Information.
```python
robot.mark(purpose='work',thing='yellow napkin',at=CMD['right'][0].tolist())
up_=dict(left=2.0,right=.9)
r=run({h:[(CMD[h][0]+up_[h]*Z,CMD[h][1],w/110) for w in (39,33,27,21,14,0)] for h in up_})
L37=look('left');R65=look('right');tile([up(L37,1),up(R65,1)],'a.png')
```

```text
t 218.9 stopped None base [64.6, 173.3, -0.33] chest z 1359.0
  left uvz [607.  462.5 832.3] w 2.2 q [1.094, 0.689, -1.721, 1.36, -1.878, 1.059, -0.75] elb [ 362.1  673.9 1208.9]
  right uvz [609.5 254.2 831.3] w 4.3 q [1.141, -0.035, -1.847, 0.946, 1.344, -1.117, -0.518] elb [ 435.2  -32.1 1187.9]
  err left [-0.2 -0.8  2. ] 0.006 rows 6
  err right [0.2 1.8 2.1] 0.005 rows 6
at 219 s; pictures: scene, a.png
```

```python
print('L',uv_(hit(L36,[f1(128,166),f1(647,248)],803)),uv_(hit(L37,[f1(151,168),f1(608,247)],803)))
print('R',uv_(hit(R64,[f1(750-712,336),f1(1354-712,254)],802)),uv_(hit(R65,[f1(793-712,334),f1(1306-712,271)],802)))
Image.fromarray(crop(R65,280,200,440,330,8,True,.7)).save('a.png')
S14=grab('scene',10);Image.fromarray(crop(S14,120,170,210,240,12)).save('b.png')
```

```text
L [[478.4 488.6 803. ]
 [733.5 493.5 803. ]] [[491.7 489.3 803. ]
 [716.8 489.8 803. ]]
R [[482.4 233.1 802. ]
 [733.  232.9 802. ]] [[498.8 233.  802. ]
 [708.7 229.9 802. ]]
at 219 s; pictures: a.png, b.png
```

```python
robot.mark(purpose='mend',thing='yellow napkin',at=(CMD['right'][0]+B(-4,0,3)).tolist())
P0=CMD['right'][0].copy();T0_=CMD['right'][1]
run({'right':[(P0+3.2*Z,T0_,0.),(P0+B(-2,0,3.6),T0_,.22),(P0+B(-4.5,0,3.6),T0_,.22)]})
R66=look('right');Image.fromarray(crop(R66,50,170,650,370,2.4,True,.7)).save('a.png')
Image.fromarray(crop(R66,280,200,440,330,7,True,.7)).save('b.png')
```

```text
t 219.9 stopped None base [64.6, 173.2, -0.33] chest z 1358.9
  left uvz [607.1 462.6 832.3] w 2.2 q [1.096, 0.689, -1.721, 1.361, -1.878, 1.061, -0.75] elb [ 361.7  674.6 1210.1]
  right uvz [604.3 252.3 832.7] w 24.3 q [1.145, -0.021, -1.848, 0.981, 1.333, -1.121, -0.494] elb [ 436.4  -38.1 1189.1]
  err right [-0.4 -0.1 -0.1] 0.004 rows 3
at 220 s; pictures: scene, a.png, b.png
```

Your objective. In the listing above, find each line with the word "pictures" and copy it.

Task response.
at 219 s; pictures: scene, a.png
at 219 s; pictures: a.png, b.png
at 220 s; pictures: scene, a.png, b.png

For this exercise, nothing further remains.